Em 14/12/2020 Referência CCNEWS, Redação Multimídia

Foto: Reprodução/Educamundo

Em um ano marcado por tantas mudanças tecnológicas, muitas das quais aceleradas pela pandemia do novo coronavírus, uma outra revolução digital, dessa vez no campo da educação, também vem se mostrando essencial para abrir novos caminhos.

Claro que a importância da discussão sobre o papel da inclusão digital no processo de transformação social, principalmente no Brasil, não vem de agora. Até porque, apesar de contar com cerca de 134 milhões de usuários da internet, que representam 74% da população com 10 anos ou mais, conforme dados da pesquisa TIC Domicílios 2019, o país ainda ocupa a 34º posição no ranking de “internet inclusiva” segundo o levantamento The Inclusive Internet, realizado pela The Economist Intelligence Unit em parceria com o Facebook.

Porém, foi por conta da necessidade de adequação de escolas, professores e alunos ao formato de educação a distância no período de isolamento social que as desigualdades de acesso da população à conectividade e ferramentas tecnológicas se mostrou ainda mais visível.

Além disso, outra questão relevante refere-se à capacitação dos profissionais disponíveis no mercado.
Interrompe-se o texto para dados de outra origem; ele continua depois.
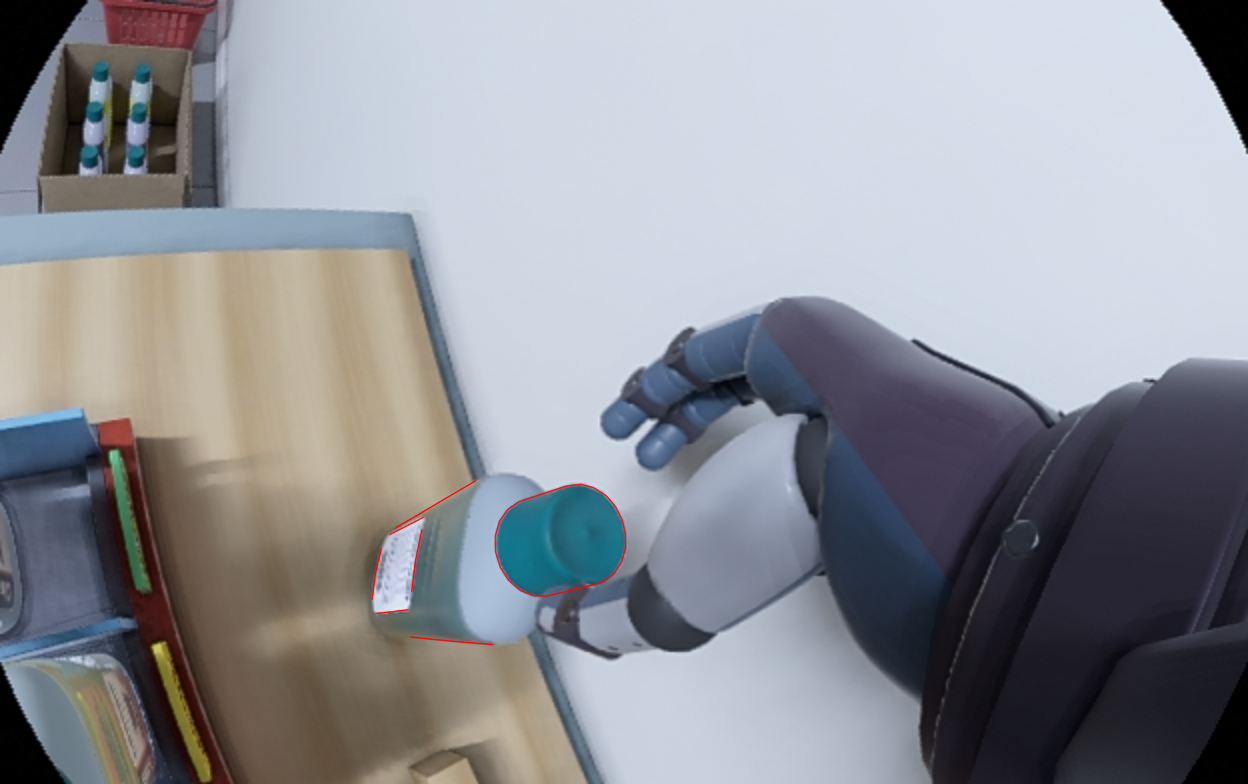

De acordo com o Mapa do Trabalho Industrial do Senai, somente a Indústria precisará qualificar cerca de 10,5 milhões de trabalhadores brasileiros até 2023 para suprir suas demandas relacionadas às novas tecnologias.
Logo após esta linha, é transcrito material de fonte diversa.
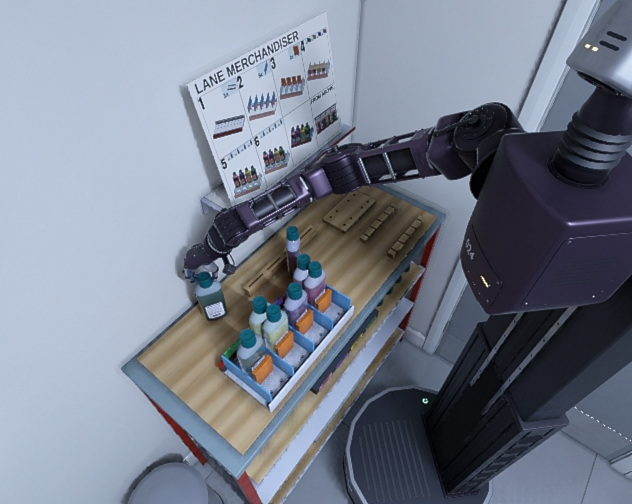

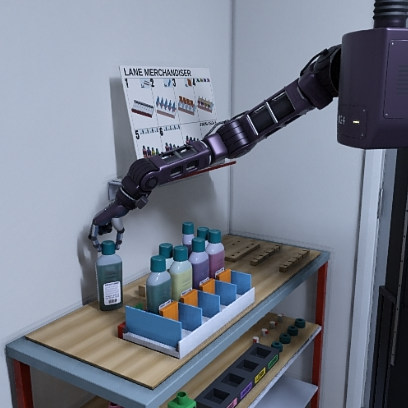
Diante desse cenário, algumas iniciativas desenvolvidas em conjunto pelos setores público e privado com o Terceiro Setor têm contribuído de forma significativa para minimizar tais gargalos em prol da sociedade.

Como exemplo disso, podemos destacar duas ações de apoio e qualificação profissional implementadas por nós da Softtek com o objetivo de amplificar e compartilhar conhecimento a partir de nossa expertise.

Tida como uma das maiores empresas de serviços de TI com origem na América Latina, além de manter e viabilizar projetos de inclusão digital e capacitação profissional por meio da ONG Fundación Solidária, estamos expandindo cada vez mais nossa atuação na área de responsabilidade social através de importantes parcerias.

Uma delas, inclusive, acaba ser firmada com a ONG Meu Futuro Digital, tendo como propósito oferecer e facilitar o acesso de jovens à educação profissionalizante nas áreas de Ciência, Tecnologia, Engenharia e Matemática para acelerar a inclusão deles no mercado de trabalho e transformar o Brasil em um país de formação, mentoria, emprego e grandes oportunidades no setor de Tecnologia da Informação.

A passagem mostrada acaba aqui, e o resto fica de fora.